A Pepsi não precisa ser mais cara por ter menos açúcar ou ser sem açúcar. A garrafa de H2OH! pode ser 100% de plástico reciclável e não precisa ser mais cara. Nós podemos, na nossa alocação geral de custos, arcar com isso como companhia. E achamos que essa é uma maneira de os consumidores preferirem nossas marcas em vez de outras.
Talvez ganhemos menos por unidade, mas vamos vender muito mais. Devido à escala da nossa empresa, podemos fazer essas escolhas. E podemos dizer que nossas marcas serão marcas que causam impacto social, e ainda serão muito acessíveis e serão preferidas. Então a sua pergunta é se acreditamos que a sustentabilidade pode nos tornar uma empresa com melhor desempenho?

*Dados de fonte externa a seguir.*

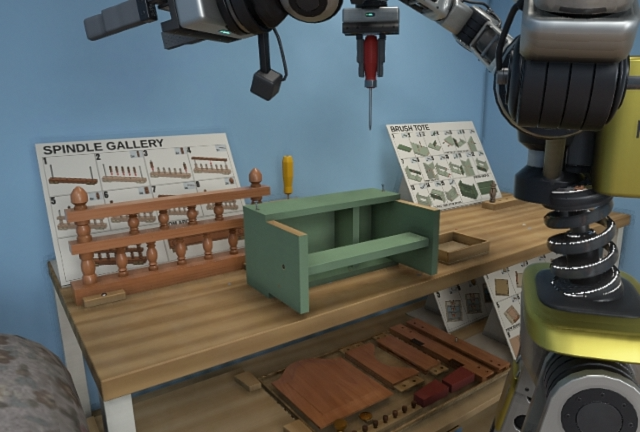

Sim, eu acho que pode. Pode e vai nos fazer melhores. Agora a outra parte tem a ver com gestão de risco. A sociedade, no longo prazo, não nos permitirá fazer parte de suas comunidades se não formos uma empresa sustentável.
Nós vemos isso como o que chamamos de saúde holística. Os consumidores fazem escolhas mais equilibradas para terem pequenos prazeres durante seu dia a dia. E isso está crescendo e mudando a indústria. Nós vemos isso em bebidas, nós vemos isso em snacks, em biscoitos e em muitos chocolates diferentes, por exemplo. Agora, dentro desse universo nossos produtos são os mais saudáveis de todos os salgadinhos. Esse é o nosso papel.
Queremos ser o salgadinho mais saudável do planeta. E como nós faremos isso? Bom, baixando os níveis de sódio ao longo do tempo, por exemplo. Sem que o cliente nem note alguma alteração de sabor. As novas regras de rotulagem estão começando a entrar em vigor no Brasil e acho que muitos consumidores vão se surpreender porque 84% dos nossos produtos não terão o selo de “rico em açúcar, sódio ou gordura trans”. Eles vão ver que talvez o pão tenha mais sódio do que um salgadinho nosso.